程澈這才看清他,一頭的長髮凌亂散落,打結,沒有剃的胡茬冒出頭,衣服皺巴巴地裹在身上,渾身粘著看不出顏色的顏料。
程赴高高揚起手臂,卻又停在半空。
「你打!你怎麼不打?」胡翠蘭轉身看程赴,眼裡滾滾落出淚:
「我這輩子欠你們程家的!你爸打了我一輩子,怎麼,你把傅萍打跑了,現在連我也要打了?」
程澈只覺得頭痛欲裂,額邊的傷口被帽檐壓的疼,他閉上半邊眼睛,太陽穴一突一突地跳著。
他看著程赴把手又收了回去,破敗且了無生機的模樣,那頭打結的長髮看起來像開心獸醫站門頭上的雜草。
鐵門被人從外面咣咣敲了幾聲,趙慶在外面喊:「小赴,都少說兩句,孩子大了——」
程澈站不住了,他手向後拉住江河上樓,江河手心濕漉漉的。
「他有病,程澈你不能有!」
「我有什麼病?」
「你什麼病你自己知道,你自己看看你現在的樣子,哪家大男人留頭長髮?夜不歸宿不三不四的,你爸這些年頭抬起過嗎?」
「他已經死了!」
關於程赴喜歡男人,其實蛛絲馬跡里也能覓得個大概,只是程澈沒往上想過。
程赴不常在家,有時會喝得醉醺醺的回來。
運氣好時,醉醺醺的程赴會從皮夾子裡掏出幾張錢,數個三四遍,次次數出的數都不一樣,最後一把拍在程澈的面前。
程澈不和錢過不去,給就收著,一邊把錢往口袋裡裝,聽程赴一邊酒氣熏天地帶著笑說:」剩的我得給你唐叔。
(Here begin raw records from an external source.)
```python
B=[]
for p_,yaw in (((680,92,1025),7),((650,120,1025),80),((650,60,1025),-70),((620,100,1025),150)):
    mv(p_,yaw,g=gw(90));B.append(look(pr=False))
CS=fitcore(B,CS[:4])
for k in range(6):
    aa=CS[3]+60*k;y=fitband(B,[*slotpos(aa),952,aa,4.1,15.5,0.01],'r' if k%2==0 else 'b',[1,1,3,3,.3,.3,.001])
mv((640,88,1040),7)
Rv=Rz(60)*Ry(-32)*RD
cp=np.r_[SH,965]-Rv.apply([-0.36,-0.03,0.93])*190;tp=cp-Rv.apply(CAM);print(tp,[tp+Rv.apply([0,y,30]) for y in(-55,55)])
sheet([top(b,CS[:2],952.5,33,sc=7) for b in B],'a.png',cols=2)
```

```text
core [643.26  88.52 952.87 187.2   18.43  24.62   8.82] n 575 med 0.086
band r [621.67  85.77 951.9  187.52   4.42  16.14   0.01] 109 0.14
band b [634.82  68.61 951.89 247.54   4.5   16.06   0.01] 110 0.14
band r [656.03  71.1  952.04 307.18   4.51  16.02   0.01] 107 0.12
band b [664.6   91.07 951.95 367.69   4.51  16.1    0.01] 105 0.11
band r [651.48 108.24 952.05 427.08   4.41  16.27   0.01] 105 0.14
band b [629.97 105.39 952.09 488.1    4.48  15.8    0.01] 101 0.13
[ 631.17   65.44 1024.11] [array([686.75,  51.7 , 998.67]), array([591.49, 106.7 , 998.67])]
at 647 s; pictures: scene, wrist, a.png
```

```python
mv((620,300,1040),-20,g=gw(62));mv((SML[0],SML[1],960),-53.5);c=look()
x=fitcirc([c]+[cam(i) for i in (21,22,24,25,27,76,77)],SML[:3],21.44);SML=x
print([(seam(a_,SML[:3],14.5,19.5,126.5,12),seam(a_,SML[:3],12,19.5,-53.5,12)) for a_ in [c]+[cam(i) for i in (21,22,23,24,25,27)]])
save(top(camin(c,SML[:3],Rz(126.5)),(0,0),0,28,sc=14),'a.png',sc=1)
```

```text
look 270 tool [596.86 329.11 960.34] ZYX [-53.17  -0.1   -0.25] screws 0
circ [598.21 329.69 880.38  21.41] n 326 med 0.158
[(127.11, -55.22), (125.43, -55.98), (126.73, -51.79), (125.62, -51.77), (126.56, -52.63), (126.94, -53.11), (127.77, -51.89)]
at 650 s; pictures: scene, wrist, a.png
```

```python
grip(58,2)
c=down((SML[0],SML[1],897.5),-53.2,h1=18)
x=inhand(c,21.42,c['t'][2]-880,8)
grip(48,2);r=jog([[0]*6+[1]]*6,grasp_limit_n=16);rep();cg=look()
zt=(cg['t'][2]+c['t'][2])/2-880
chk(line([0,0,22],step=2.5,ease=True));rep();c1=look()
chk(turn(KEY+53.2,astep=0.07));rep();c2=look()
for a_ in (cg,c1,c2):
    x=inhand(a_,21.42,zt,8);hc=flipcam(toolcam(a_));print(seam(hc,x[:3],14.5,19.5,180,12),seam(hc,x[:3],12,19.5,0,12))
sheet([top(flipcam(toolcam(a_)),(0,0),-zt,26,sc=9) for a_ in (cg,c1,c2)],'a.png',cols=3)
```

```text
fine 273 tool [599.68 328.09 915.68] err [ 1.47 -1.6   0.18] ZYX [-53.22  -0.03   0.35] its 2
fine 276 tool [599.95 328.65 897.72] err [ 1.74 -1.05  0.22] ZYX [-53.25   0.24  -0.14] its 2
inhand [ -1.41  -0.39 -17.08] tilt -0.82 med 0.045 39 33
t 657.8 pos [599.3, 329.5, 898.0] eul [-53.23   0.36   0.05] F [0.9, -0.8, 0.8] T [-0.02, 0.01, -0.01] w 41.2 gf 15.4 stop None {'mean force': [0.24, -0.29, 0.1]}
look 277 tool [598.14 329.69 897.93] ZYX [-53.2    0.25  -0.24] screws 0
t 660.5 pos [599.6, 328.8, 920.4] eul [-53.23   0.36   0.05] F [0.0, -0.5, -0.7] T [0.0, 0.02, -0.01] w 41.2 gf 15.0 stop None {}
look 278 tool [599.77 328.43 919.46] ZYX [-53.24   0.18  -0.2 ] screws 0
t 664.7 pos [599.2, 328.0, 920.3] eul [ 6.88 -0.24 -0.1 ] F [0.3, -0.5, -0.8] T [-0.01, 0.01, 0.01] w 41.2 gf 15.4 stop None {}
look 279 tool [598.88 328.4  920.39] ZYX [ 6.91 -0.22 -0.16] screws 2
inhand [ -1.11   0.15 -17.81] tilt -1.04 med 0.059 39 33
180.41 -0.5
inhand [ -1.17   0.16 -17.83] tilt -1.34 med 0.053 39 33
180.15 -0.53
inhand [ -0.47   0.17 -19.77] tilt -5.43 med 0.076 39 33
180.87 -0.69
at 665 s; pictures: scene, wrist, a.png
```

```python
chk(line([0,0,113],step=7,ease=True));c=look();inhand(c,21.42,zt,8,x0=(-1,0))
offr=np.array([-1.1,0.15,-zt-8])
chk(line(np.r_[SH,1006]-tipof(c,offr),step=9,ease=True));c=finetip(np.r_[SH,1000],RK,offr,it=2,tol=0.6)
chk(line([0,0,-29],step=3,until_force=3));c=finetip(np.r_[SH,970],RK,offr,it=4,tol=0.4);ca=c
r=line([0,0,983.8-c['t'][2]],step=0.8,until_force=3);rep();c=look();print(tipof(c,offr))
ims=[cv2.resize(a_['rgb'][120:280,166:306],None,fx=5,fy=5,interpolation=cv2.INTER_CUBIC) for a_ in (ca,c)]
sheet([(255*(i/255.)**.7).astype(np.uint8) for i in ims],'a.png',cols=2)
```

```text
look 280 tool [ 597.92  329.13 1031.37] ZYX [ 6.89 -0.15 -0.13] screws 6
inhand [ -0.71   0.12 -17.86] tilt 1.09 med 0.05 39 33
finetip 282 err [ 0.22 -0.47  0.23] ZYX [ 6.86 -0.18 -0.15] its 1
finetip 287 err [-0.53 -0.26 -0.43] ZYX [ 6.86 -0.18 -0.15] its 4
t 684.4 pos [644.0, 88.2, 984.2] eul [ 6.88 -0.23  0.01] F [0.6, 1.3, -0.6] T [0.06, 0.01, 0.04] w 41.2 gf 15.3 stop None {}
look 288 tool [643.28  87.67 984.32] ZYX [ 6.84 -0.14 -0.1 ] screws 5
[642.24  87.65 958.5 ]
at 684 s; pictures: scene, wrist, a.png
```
」
唐叔是誰,程澈不知道,也不稀的去想,只當是程赴的什麼朋友。
大多數時間運氣不好,不僅得挨醉醺醺的程赴一頓打,程赴不在家時,還得被上門討債的朝身上砸幾塊板磚。
後來他學聰明了,有人來討債,他就裝作不在家。
一樓的燈常年不開,他把二樓的燈也關著,自己蹲著窩在陽台邊上,啃放學從路邊買的包子,任憑那些人把門拍爛了也不吭聲。
包子吃完,等到那些人要走了,他才拍掉手上的碎屑,地上放著他路上順便撿的一把小石頭。
從中選顆最大的,對準那一幫人中砸門最凶的那個砸過去。
砸完身子又縮回去,從塑膠袋裡再掏個包子出來啃。
汗醃得傷口疼,程澈搖搖頭,把江河帶回房間。
江河嚇得不輕。
一大早胡翠蘭就來了,剛好撞見程赴喝了一夜醉醺醺地回來,再一問,程澈也一夜未歸,這才吵了起來。